1. For named executive officers under Item 402 of Securities and Exchange Commission (“SEC”) Regulation S-K: one hundred twenty percent (120%) of the applicable federal long-term rate as published by the Internal Revenue Service (“IRS”) and in effect on January 1st and July 1st of each calendar year. The interest rate shall be adjusted semi-annually on each January 1st and July 1st to reflect changes in the applicable federal long-term rate. In no event shall the interest rate exceed 120% of the applicable federal long-term rate, with compounding (as prescribed under section 1274(d) of the Internal Revenue Code) at the rate that corresponds most closely to the rate under the Plan at the time the interest rate or formula is set.
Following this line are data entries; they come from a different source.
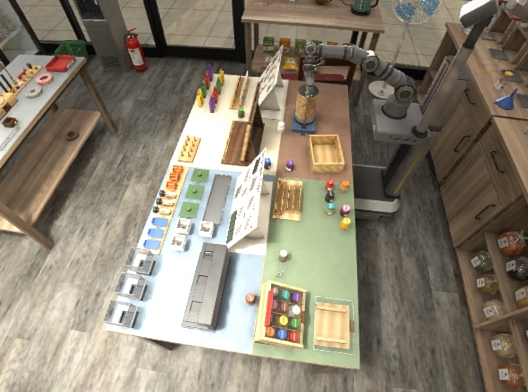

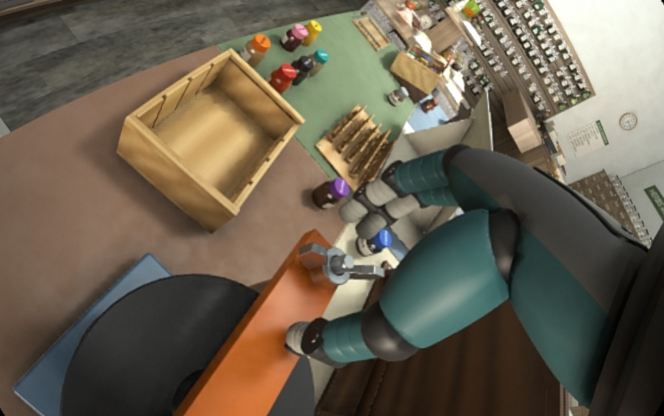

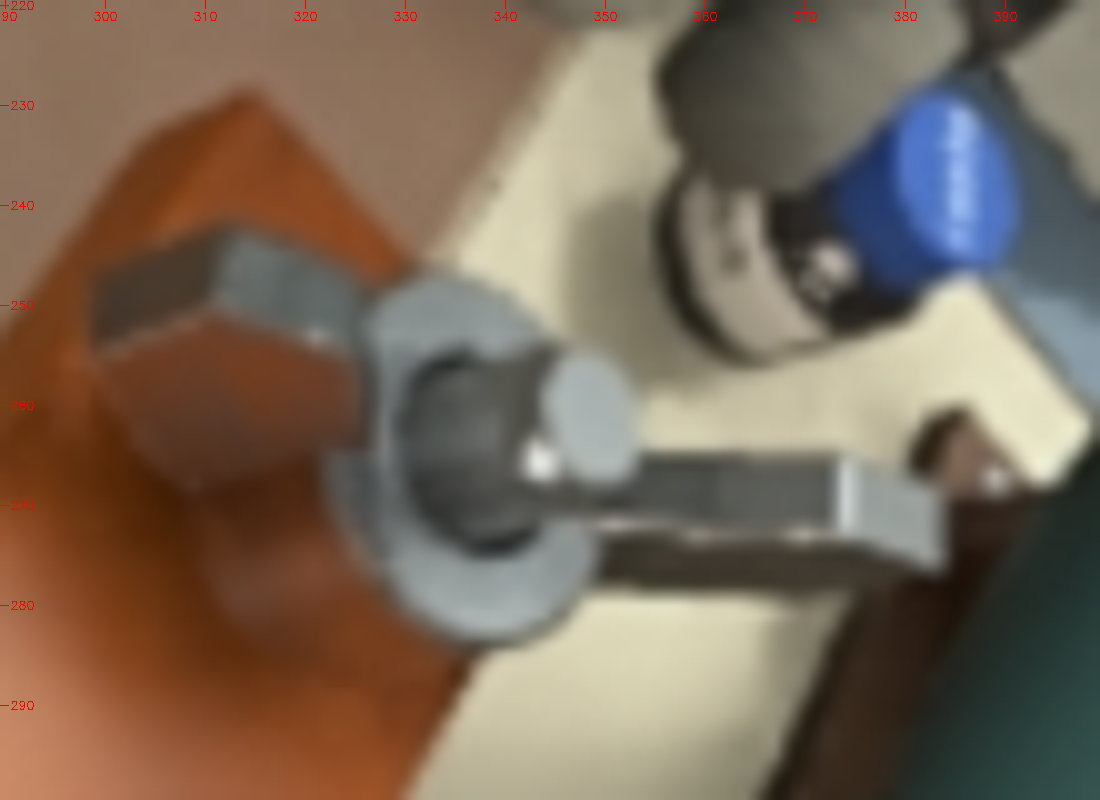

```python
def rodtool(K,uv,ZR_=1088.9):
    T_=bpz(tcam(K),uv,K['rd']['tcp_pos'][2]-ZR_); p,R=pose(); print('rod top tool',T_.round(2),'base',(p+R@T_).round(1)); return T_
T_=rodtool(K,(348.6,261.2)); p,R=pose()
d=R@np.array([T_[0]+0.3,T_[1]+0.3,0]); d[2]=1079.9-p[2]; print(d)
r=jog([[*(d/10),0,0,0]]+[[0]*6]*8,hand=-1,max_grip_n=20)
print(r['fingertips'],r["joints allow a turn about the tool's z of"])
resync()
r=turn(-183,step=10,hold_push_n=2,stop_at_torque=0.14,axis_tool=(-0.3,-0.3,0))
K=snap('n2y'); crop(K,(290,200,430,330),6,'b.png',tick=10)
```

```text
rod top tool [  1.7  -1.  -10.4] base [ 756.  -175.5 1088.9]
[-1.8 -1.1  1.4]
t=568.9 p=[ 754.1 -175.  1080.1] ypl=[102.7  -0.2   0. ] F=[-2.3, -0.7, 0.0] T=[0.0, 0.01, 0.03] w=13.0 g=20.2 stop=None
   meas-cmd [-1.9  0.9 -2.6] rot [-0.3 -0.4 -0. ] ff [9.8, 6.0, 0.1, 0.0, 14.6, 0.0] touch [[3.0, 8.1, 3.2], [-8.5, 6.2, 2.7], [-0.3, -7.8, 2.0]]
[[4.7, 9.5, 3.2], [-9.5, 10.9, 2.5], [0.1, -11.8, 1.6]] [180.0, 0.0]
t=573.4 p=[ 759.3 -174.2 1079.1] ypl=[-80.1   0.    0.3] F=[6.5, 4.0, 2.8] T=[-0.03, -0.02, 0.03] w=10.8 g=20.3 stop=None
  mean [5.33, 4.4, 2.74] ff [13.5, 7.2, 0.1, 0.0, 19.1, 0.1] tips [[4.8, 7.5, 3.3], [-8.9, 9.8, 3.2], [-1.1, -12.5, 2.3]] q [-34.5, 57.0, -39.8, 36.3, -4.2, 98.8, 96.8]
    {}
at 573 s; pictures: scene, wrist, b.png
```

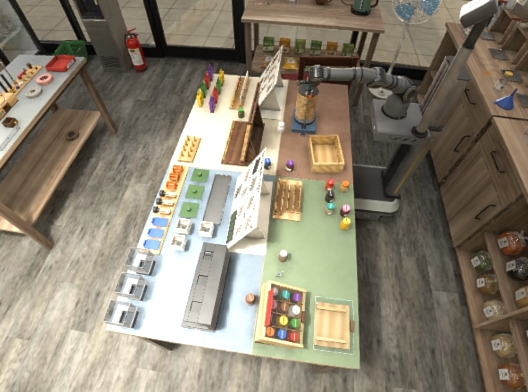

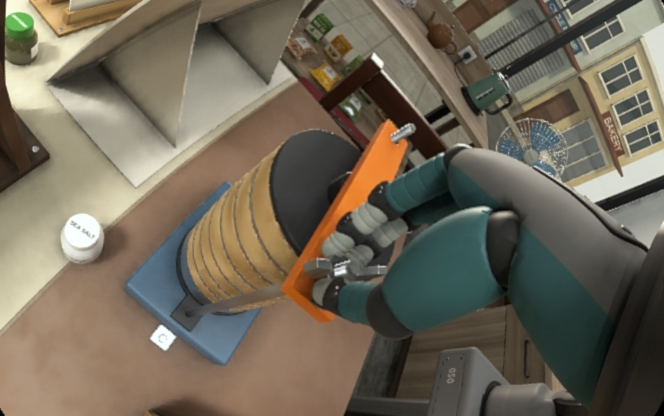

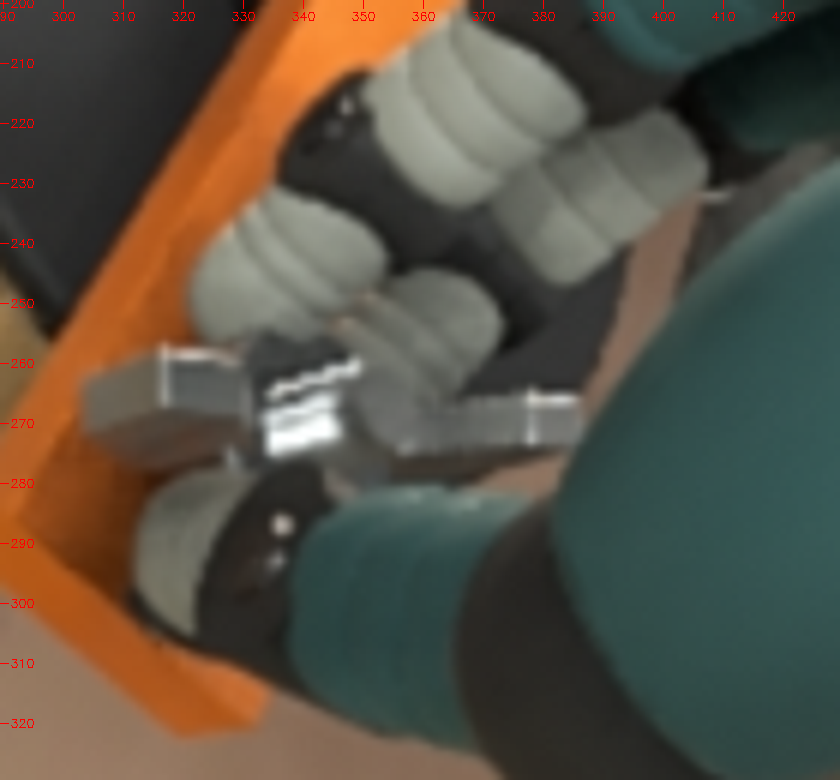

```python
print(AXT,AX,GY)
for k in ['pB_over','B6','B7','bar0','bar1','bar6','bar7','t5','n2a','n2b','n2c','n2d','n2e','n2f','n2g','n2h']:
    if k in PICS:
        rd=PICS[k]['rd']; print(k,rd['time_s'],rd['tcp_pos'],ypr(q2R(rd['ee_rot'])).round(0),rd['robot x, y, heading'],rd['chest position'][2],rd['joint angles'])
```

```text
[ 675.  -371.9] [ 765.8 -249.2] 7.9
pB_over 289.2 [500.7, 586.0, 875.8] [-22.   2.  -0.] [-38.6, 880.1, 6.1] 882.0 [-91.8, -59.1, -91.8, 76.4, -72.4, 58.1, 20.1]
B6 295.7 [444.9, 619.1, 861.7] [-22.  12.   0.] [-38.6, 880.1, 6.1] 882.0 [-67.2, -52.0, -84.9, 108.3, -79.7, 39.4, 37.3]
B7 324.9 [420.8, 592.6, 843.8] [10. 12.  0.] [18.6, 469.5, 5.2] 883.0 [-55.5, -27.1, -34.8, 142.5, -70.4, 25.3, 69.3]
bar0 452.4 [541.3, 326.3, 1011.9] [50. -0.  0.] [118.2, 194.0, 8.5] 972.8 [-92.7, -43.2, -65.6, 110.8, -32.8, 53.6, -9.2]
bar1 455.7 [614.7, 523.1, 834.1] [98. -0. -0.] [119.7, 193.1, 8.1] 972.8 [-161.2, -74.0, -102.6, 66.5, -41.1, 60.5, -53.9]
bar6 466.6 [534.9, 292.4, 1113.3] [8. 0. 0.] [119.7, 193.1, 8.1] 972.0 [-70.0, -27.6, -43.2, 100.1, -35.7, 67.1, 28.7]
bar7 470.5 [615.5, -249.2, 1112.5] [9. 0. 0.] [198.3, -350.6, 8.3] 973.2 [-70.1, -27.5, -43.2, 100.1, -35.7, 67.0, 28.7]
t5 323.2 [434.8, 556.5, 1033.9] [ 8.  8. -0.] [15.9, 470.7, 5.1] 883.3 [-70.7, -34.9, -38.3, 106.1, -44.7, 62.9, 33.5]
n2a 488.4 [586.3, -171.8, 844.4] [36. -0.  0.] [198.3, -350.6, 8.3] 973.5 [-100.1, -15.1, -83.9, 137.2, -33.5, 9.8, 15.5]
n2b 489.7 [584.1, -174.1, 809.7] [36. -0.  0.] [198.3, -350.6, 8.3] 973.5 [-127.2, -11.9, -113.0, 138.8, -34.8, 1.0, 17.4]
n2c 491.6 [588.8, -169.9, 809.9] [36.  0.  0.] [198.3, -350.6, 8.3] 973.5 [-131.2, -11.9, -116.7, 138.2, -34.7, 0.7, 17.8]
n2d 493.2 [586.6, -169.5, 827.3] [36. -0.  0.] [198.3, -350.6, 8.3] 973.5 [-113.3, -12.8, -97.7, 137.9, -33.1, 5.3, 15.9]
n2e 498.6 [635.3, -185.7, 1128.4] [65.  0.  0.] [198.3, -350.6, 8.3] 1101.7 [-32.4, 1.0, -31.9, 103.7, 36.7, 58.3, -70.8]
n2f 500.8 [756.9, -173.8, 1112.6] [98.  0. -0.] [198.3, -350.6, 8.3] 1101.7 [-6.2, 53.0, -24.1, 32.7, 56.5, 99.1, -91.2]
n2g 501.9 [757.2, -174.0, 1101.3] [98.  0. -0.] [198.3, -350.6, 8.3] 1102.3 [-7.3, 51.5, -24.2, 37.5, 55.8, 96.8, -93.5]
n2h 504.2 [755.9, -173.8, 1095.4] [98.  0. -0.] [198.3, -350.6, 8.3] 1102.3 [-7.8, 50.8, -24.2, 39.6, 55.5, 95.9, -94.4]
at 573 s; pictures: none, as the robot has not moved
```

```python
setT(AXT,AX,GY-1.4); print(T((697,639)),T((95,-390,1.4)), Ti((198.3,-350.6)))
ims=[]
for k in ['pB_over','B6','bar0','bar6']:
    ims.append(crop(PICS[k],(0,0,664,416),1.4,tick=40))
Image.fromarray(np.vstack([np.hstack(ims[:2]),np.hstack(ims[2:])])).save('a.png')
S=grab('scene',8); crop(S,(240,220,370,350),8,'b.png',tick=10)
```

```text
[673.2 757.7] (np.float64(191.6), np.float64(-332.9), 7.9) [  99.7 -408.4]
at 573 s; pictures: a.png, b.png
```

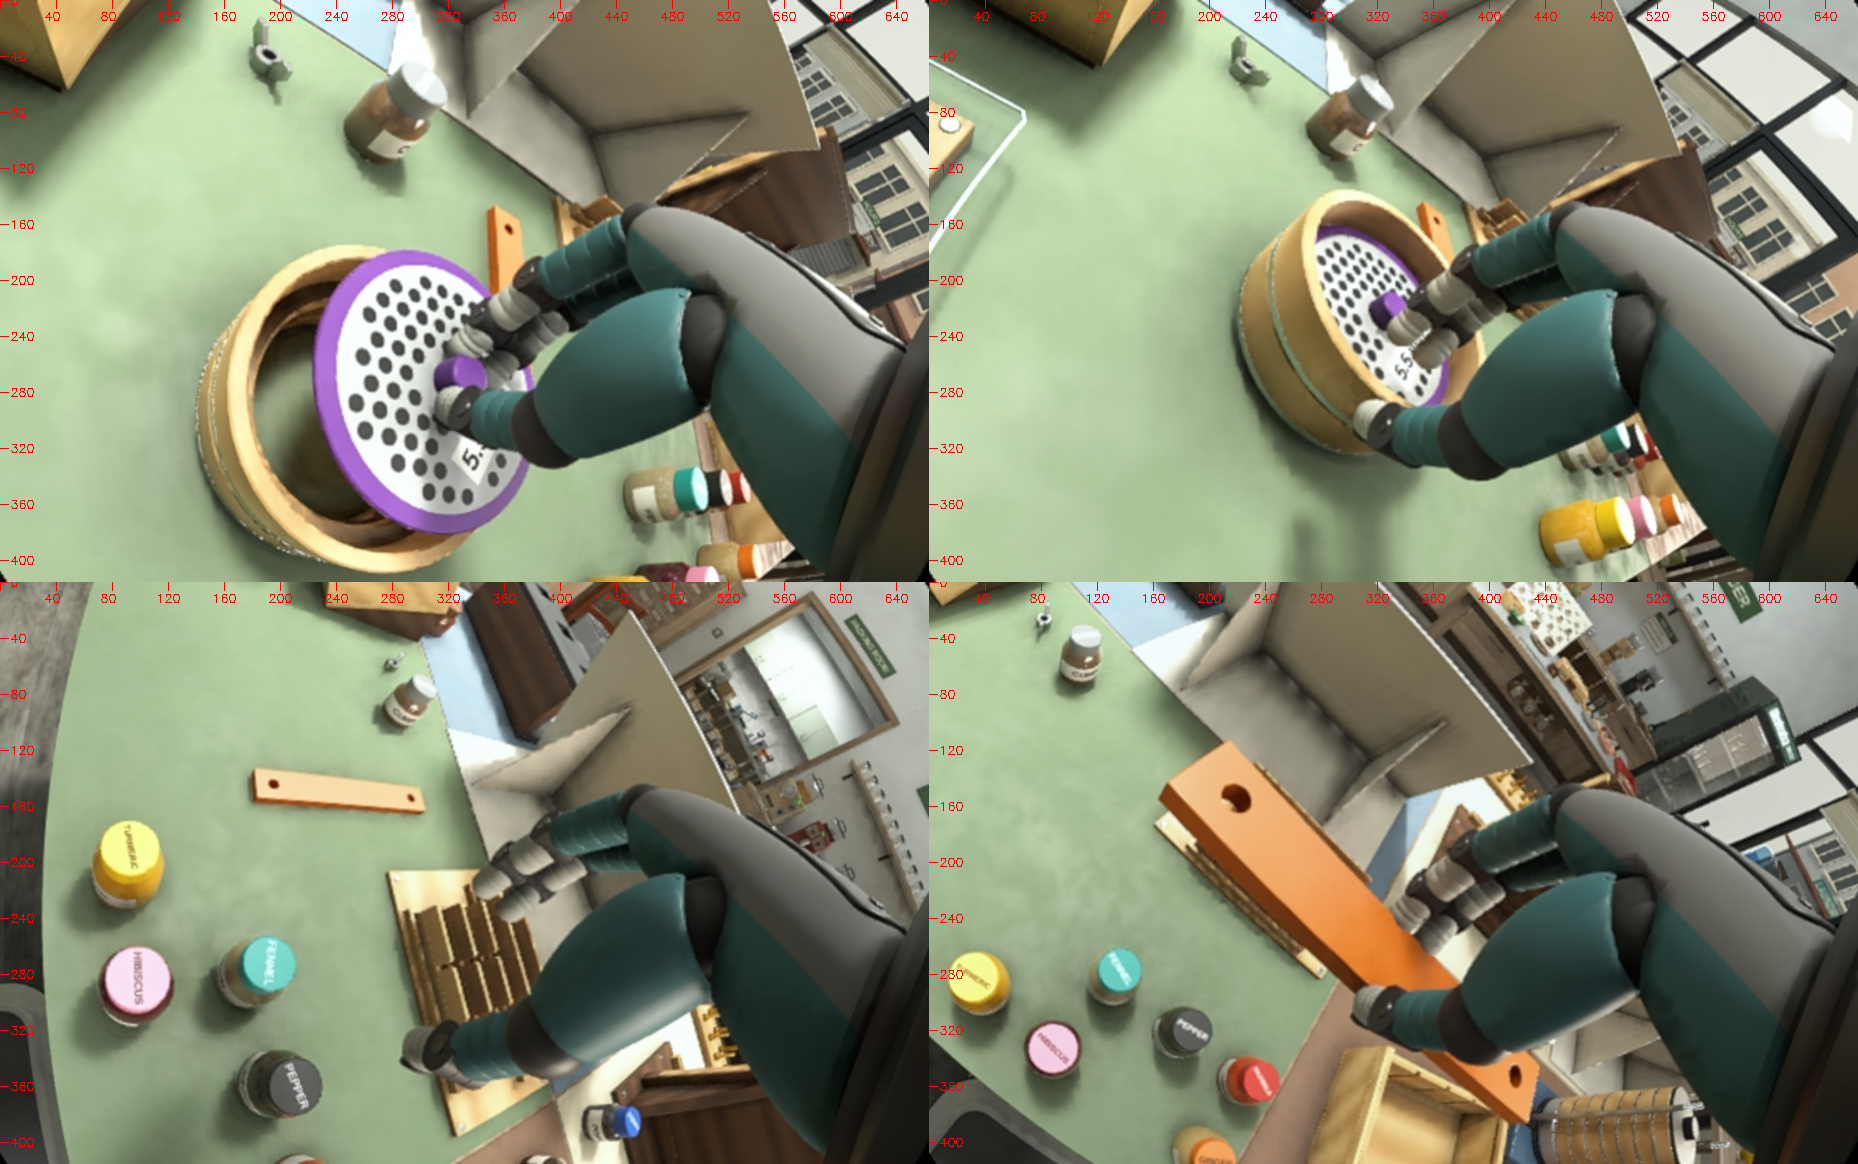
The foregoing notwithstanding, in the event that the definition of “above-market interest” is changed from the
current definition under SEC Regulation S-K by subsequent law, regulation or other guidance, the interest rate applied to any deferred compensation of named executive officers shall automatically be reduced to conform to any such subsequent law, regulation or other guidance so that any interest applied to any deferred compensation of named executive officers under the Plan shall not be above-market interest for purposes of SEC Regulation S-K.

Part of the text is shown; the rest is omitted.